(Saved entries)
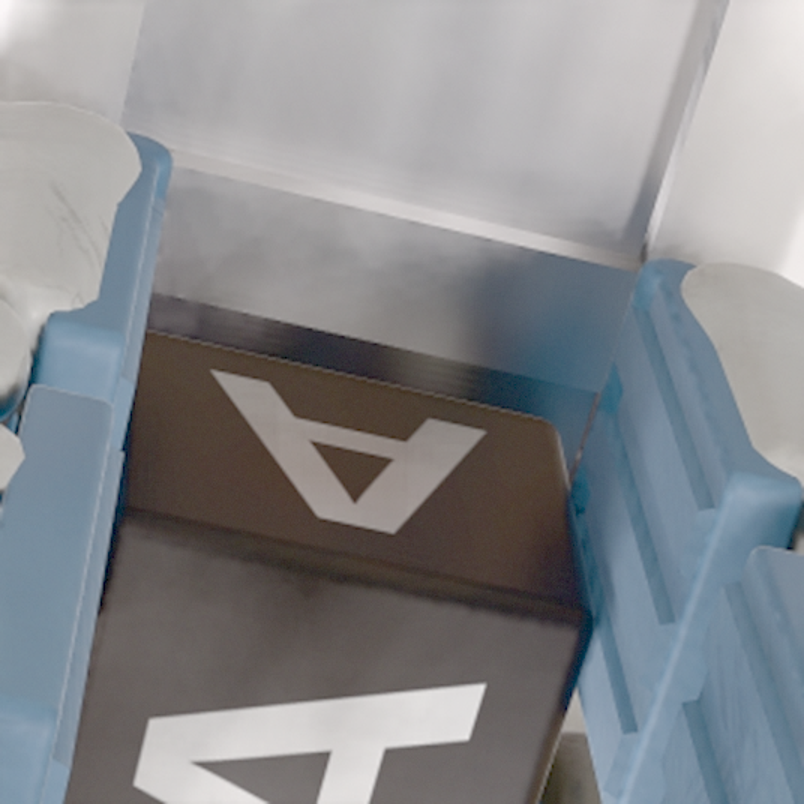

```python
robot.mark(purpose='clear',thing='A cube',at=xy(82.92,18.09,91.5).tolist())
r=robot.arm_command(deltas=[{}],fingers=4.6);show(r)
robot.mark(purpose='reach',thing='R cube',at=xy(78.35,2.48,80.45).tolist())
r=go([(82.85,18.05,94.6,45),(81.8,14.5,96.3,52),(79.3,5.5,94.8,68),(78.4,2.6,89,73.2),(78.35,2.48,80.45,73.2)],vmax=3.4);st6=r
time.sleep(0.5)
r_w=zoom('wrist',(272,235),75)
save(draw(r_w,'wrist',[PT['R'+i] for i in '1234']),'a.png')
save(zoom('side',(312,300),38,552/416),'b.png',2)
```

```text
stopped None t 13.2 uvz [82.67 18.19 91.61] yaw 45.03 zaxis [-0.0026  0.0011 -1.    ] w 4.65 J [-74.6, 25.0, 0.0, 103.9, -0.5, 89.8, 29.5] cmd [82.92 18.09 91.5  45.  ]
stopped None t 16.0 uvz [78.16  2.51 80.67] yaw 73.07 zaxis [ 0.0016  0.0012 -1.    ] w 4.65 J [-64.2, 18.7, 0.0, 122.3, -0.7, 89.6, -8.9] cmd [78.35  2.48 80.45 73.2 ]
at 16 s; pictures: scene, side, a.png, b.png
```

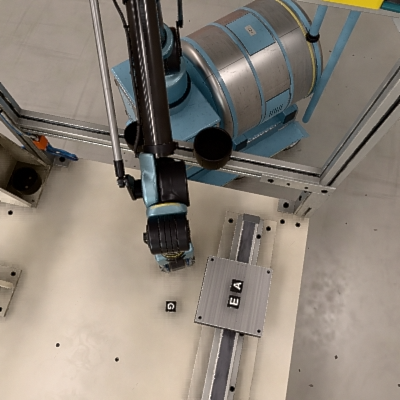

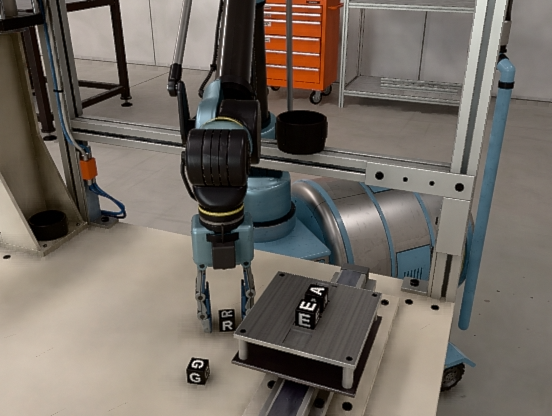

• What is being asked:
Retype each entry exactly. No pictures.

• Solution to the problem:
```python
robot.mark(purpose='clear',thing='A cube',at=xy(82.92,18.09,91.5).tolist())
r=robot.arm_command(deltas=[{}],fingers=4.6);show(r)
robot.mark(purpose='reach',thing='R cube',at=xy(78.35,2.48,80.45).tolist())
r=go([(82.85,18.05,94.6,45),(81.8,14.5,96.3,52),(79.3,5.5,94.8,68),(78.4,2.6,89,73.2),(78.35,2.48,80.45,73.2)],vmax=3.4);st6=r
time.sleep(0.5)
r_w=zoom('wrist',(272,235),75)
save(draw(r_w,'wrist',[PT['R'+i] for i in '1234']),'a.png')
save(zoom('side',(312,300),38,552/416),'b.png',2)
```

```text
stopped None t 13.2 uvz [82.67 18.19 91.61] yaw 45.03 zaxis [-0.0026  0.0011 -1.    ] w 4.65 J [-74.6, 25.0, 0.0, 103.9, -0.5, 89.8, 29.5] cmd [82.92 18.09 91.5  45.  ]
stopped None t 16.0 uvz [78.16  2.51 80.67] yaw 73.07 zaxis [ 0.0016  0.0012 -1.    ] w 4.65 J [-64.2, 18.7, 0.0, 122.3, -0.7, 89.6, -8.9] cmd [78.35  2.48 80.45 73.2 ]
at 16 s; pictures: scene, side, a.png, b.png
```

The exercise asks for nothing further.